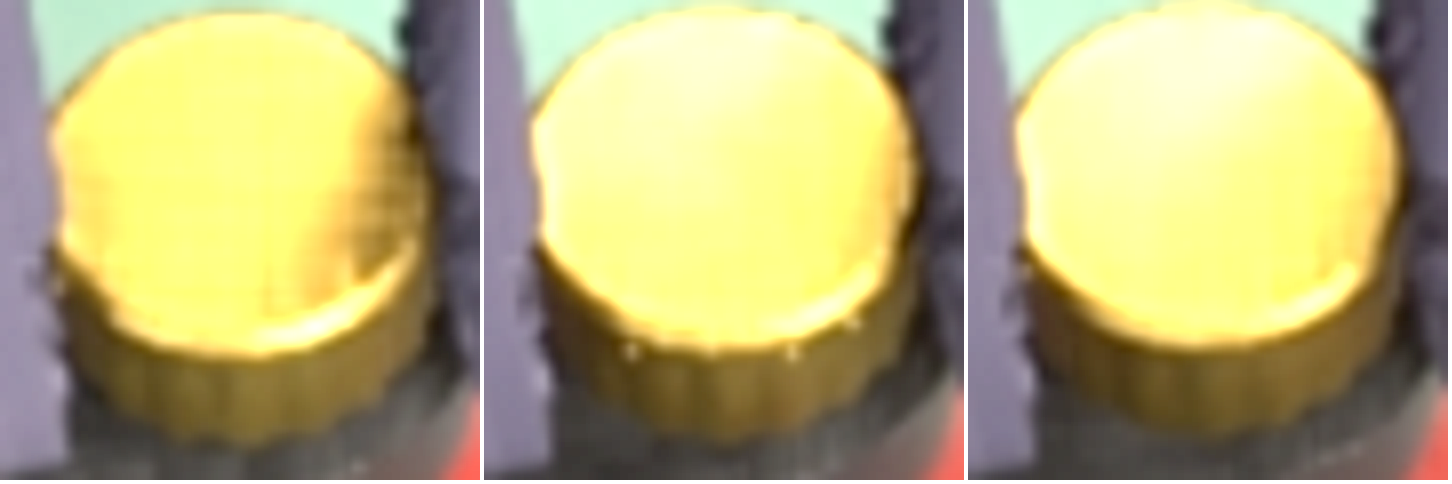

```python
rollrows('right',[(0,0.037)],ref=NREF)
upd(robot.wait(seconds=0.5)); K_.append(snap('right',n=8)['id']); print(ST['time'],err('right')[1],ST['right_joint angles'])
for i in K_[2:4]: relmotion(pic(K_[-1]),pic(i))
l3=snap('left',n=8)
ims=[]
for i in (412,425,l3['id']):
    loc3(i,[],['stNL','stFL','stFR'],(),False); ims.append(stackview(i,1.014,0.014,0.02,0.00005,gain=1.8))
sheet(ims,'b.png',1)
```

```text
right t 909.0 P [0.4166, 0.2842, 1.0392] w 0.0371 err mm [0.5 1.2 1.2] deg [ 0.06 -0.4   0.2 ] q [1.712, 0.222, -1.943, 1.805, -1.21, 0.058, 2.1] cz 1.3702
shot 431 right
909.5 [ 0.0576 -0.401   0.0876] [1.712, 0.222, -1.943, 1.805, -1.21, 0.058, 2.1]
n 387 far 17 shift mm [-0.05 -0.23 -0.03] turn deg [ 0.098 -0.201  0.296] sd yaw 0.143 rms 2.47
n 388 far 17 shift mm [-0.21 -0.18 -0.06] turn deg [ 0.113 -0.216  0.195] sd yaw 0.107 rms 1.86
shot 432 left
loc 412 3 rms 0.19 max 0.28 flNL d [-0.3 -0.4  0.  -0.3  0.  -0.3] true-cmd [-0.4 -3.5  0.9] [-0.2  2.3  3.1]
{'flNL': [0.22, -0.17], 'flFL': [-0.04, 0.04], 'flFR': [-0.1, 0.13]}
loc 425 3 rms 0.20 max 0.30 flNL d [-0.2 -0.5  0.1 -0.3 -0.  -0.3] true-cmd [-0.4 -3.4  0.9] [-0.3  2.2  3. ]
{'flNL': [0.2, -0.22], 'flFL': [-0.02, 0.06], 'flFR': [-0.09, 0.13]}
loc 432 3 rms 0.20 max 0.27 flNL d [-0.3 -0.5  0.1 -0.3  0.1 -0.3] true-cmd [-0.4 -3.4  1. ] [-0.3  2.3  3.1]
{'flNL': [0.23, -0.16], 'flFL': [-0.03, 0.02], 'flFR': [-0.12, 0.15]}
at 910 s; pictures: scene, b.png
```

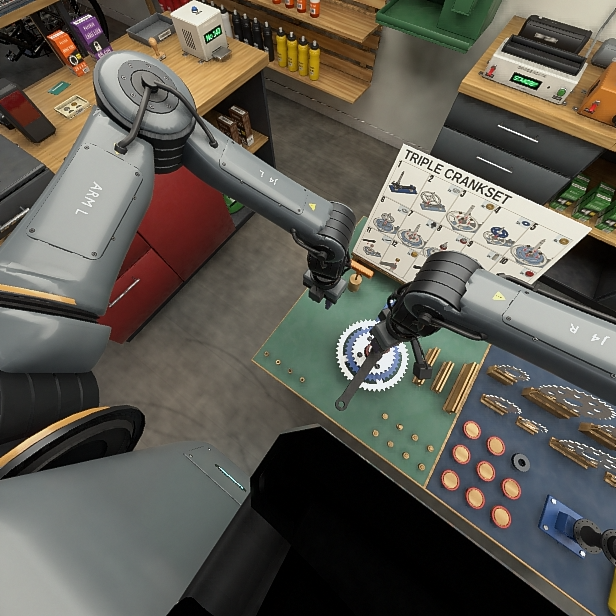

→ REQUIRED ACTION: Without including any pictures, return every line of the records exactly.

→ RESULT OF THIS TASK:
```python
rollrows('right',[(0,0.037)],ref=NREF)
upd(robot.wait(seconds=0.5)); K_.append(snap('right',n=8)['id']); print(ST['time'],err('right')[1],ST['right_joint angles'])
for i in K_[2:4]: relmotion(pic(K_[-1]),pic(i))
l3=snap('left',n=8)
ims=[]
for i in (412,425,l3['id']):
    loc3(i,[],['stNL','stFL','stFR'],(),False); ims.append(stackview(i,1.014,0.014,0.02,0.00005,gain=1.8))
sheet(ims,'b.png',1)
```

```text
right t 909.0 P [0.4166, 0.2842, 1.0392] w 0.0371 err mm [0.5 1.2 1.2] deg [ 0.06 -0.4   0.2 ] q [1.712, 0.222, -1.943, 1.805, -1.21, 0.058, 2.1] cz 1.3702
shot 431 right
909.5 [ 0.0576 -0.401   0.0876] [1.712, 0.222, -1.943, 1.805, -1.21, 0.058, 2.1]
n 387 far 17 shift mm [-0.05 -0.23 -0.03] turn deg [ 0.098 -0.201  0.296] sd yaw 0.143 rms 2.47
n 388 far 17 shift mm [-0.21 -0.18 -0.06] turn deg [ 0.113 -0.216  0.195] sd yaw 0.107 rms 1.86
shot 432 left
loc 412 3 rms 0.19 max 0.28 flNL d [-0.3 -0.4  0.  -0.3  0.  -0.3] true-cmd [-0.4 -3.5  0.9] [-0.2  2.3  3.1]
{'flNL': [0.22, -0.17], 'flFL': [-0.04, 0.04], 'flFR': [-0.1, 0.13]}
loc 425 3 rms 0.20 max 0.30 flNL d [-0.2 -0.5  0.1 -0.3 -0.  -0.3] true-cmd [-0.4 -3.4  0.9] [-0.3  2.2  3. ]
{'flNL': [0.2, -0.22], 'flFL': [-0.02, 0.06], 'flFR': [-0.09, 0.13]}
loc 432 3 rms 0.20 max 0.27 flNL d [-0.3 -0.5  0.1 -0.3  0.1 -0.3] true-cmd [-0.4 -3.4  1. ] [-0.3  2.3  3.1]
{'flNL': [0.23, -0.16], 'flFL': [-0.03, 0.02], 'flFR': [-0.12, 0.15]}
at 910 s; pictures: scene, b.png
```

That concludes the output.